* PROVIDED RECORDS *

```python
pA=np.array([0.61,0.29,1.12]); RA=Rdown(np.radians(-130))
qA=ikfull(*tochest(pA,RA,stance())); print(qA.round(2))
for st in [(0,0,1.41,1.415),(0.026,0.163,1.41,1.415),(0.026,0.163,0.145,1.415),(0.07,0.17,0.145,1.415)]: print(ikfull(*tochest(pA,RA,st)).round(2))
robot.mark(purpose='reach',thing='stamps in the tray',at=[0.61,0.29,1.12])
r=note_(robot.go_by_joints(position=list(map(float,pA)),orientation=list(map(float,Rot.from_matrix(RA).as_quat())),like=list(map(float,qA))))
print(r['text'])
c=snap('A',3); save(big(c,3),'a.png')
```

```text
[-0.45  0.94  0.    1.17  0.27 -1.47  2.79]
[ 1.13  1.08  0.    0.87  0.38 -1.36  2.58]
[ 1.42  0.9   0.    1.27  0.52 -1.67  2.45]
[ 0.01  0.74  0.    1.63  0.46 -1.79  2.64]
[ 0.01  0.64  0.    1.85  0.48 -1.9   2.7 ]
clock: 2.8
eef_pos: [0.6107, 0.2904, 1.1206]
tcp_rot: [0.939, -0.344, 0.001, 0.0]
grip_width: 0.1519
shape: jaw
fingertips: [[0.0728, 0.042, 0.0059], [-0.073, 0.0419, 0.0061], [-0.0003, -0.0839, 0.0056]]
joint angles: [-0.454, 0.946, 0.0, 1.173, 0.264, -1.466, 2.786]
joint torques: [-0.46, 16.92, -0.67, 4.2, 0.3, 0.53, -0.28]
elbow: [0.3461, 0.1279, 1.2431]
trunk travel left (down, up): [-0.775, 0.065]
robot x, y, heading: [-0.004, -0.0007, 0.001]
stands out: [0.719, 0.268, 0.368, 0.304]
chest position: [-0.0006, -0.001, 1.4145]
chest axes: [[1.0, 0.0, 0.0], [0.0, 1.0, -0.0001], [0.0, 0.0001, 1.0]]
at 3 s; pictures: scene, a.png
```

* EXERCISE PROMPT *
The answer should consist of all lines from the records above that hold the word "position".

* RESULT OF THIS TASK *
r=note_(robot.go_by_joints(position=list(map(float,pA)),orientation=list(map(float,Rot.from_matrix(RA).as_quat())),like=list(map(float,qA))))
chest position: [-0.0006, -0.001, 1.4145]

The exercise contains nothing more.